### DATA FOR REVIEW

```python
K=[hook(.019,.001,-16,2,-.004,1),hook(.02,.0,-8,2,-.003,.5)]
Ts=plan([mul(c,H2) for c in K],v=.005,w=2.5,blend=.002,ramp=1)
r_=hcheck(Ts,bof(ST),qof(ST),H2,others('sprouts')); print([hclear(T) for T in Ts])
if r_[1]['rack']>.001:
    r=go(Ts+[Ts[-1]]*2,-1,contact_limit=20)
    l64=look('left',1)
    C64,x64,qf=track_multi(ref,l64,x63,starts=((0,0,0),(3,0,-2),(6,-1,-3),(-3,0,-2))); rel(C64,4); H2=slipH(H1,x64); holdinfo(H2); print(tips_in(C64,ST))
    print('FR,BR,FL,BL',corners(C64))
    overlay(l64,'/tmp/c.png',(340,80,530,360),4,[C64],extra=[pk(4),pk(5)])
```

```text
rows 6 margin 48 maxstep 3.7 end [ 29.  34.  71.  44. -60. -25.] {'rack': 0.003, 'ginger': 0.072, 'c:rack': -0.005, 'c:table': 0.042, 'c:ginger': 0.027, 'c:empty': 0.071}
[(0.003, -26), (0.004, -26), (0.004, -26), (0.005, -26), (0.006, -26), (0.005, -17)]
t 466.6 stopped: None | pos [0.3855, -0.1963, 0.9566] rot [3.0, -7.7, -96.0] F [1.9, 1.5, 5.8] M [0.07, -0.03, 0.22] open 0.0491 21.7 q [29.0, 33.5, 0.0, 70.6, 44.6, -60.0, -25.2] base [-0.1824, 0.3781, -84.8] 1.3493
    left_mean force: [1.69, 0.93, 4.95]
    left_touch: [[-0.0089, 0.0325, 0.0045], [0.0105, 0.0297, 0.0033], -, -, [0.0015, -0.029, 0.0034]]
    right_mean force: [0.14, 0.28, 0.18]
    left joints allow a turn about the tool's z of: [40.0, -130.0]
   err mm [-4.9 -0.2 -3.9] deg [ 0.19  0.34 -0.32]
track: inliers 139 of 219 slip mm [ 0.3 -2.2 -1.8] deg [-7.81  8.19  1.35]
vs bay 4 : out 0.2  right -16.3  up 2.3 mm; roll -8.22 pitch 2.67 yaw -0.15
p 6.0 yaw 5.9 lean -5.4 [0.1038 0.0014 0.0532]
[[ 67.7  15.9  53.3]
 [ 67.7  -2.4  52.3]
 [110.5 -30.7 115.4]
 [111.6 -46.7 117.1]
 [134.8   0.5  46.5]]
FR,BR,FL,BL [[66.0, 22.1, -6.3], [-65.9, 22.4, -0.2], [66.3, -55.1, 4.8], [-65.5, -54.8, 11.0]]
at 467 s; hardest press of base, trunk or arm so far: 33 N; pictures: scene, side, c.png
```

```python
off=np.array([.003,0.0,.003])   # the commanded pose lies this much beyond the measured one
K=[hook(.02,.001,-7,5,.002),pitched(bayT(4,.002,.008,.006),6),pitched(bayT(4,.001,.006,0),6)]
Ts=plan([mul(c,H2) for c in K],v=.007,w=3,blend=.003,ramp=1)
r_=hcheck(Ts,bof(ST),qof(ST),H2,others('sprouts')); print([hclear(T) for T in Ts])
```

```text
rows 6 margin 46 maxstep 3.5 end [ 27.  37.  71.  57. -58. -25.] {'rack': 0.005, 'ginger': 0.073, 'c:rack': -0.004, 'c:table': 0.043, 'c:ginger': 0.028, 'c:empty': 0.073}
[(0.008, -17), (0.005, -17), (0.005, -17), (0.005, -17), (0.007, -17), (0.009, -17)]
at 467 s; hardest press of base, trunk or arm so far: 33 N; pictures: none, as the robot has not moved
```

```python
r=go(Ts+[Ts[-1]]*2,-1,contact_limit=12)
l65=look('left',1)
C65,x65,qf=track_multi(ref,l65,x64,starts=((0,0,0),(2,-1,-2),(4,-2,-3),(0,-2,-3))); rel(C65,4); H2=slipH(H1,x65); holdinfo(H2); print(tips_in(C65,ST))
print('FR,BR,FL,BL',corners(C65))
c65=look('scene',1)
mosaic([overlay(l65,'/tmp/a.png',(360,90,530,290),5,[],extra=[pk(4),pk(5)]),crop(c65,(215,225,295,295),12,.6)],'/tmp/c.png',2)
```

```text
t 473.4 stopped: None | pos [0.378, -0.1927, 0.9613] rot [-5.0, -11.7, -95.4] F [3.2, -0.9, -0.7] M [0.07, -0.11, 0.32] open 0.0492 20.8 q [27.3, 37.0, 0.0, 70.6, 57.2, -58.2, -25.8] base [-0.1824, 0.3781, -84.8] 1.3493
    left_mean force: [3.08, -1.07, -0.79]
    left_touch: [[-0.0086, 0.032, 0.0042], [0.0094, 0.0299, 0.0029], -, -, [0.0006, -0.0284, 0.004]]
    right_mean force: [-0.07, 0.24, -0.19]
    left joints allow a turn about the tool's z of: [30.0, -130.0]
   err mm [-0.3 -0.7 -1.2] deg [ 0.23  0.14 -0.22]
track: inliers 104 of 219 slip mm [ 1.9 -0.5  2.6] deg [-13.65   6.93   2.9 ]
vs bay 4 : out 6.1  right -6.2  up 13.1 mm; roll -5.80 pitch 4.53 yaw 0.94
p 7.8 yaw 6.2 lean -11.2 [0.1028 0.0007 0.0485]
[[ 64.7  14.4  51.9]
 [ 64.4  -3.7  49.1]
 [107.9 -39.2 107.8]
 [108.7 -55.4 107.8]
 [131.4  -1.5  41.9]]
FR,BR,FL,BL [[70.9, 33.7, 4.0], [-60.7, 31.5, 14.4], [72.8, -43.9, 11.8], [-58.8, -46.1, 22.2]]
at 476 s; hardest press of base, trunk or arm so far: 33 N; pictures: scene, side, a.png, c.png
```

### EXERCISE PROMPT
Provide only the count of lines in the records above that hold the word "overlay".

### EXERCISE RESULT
2